WordPress Login URL | WordPress Admin URL
Last modified: June 28, 2026
The WordPress login URL is yoursite.com/wp-login.php and the admin URL is yoursite.com/wp-admin/. These two paths work on almost every WordPress installation by default, so you can use them on any site without any configuration.
If you manage multiple WordPress sites, or help clients with theirs, knowing these default URLs saves time. Both paths are case-insensitive and work with or without a trailing slash. The only exception is when a site owner has deliberately changed them using a plugin or custom code.

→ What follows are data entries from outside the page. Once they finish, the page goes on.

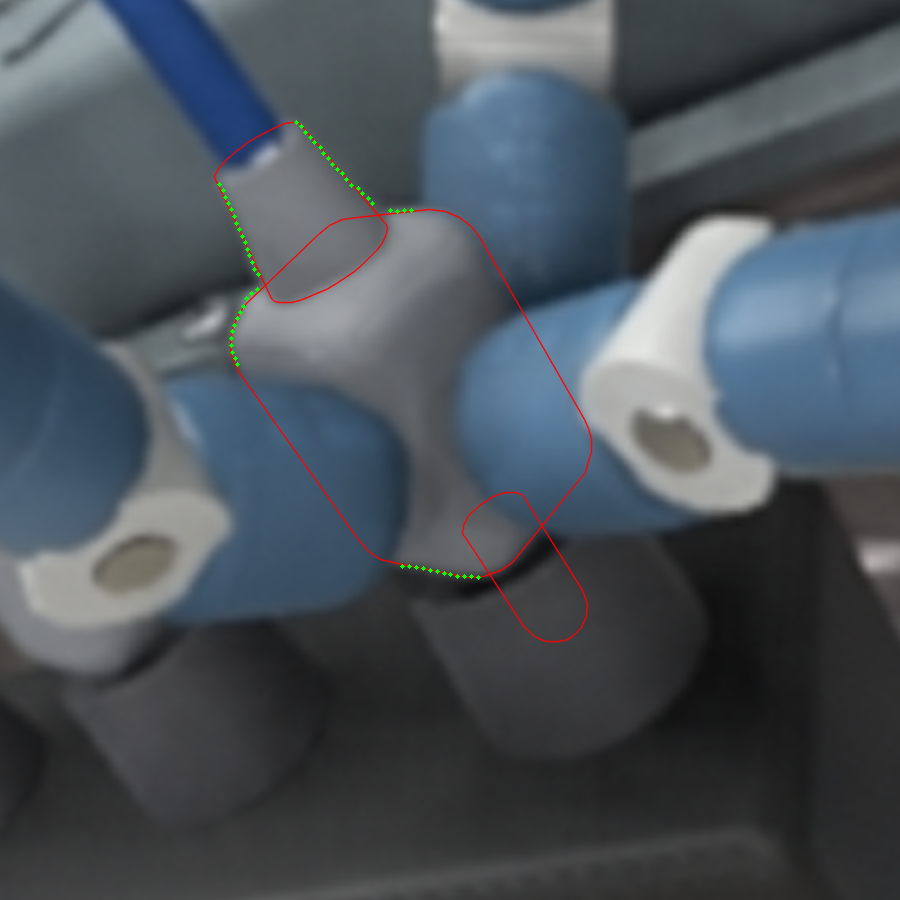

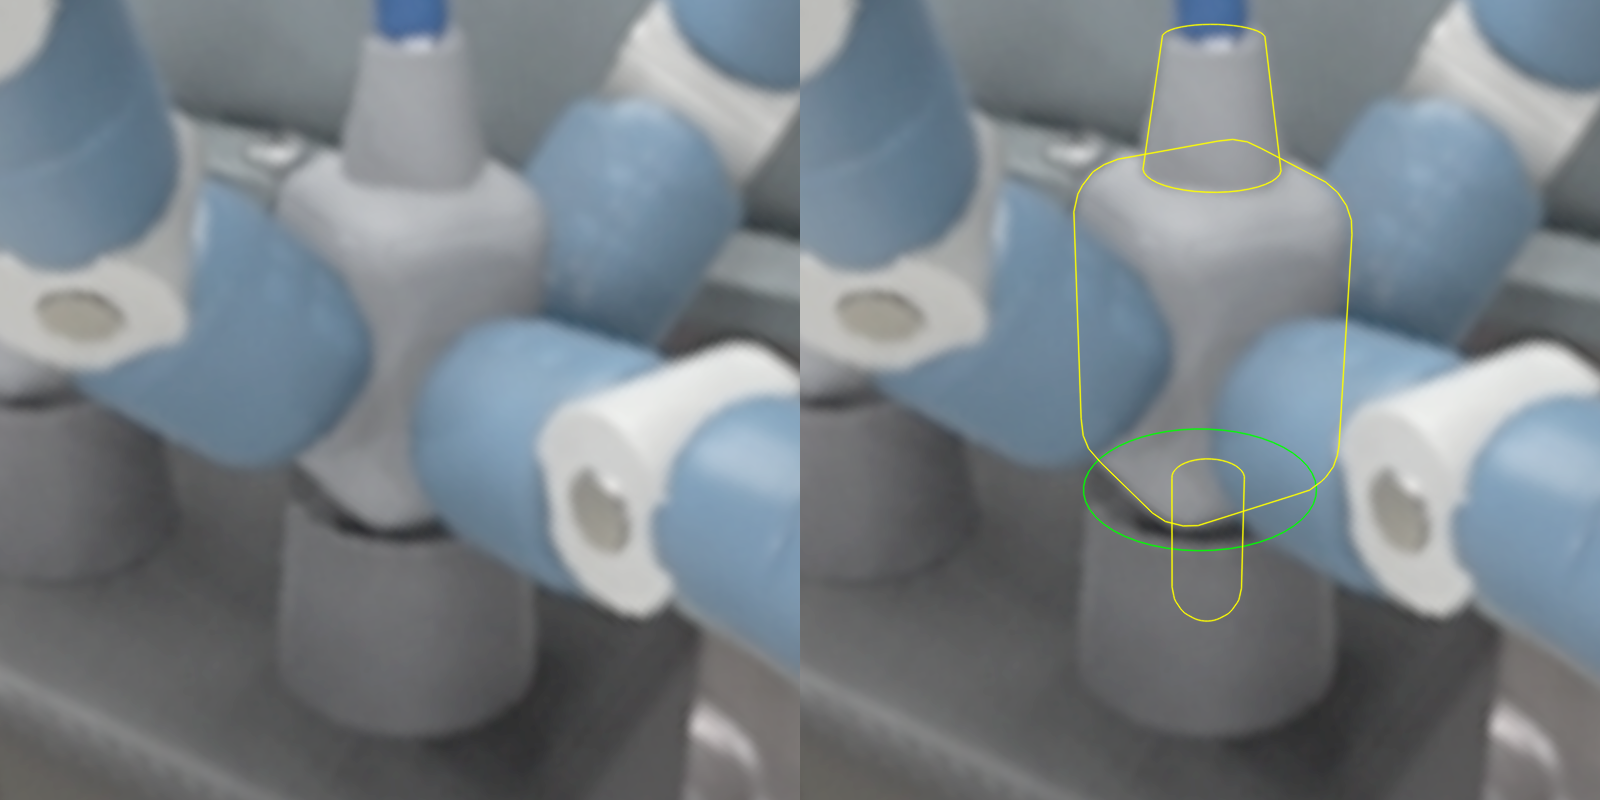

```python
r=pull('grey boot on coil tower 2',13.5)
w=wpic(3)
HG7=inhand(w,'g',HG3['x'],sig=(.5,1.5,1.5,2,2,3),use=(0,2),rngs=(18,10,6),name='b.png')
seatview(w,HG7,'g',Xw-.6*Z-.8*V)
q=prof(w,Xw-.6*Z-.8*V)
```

There is also a convenient shortcut that even experienced developers sometimes miss: WordPress will redirect /wp-admin/ to the login page automatically if you are not yet logged in, so you only need to remember one URL for both purposes. Type yoursite.com/wp-admin and WordPress handles the rest.
For sites where the login URL has been changed for security reasons, the default paths will redirect to the homepage or return a 404. See the section on custom login URLs below for how to locate or recover a changed login path.
When the Default Login URL Does Not Work
If /wp-login.php or /wp-admin/ redirect to the homepage or return a 404, the login URL has been changed with a security plugin such as WPS Hide Login, Perfmatters, or All In One WP Security. This is a common configuration on well-maintained WordPress sites.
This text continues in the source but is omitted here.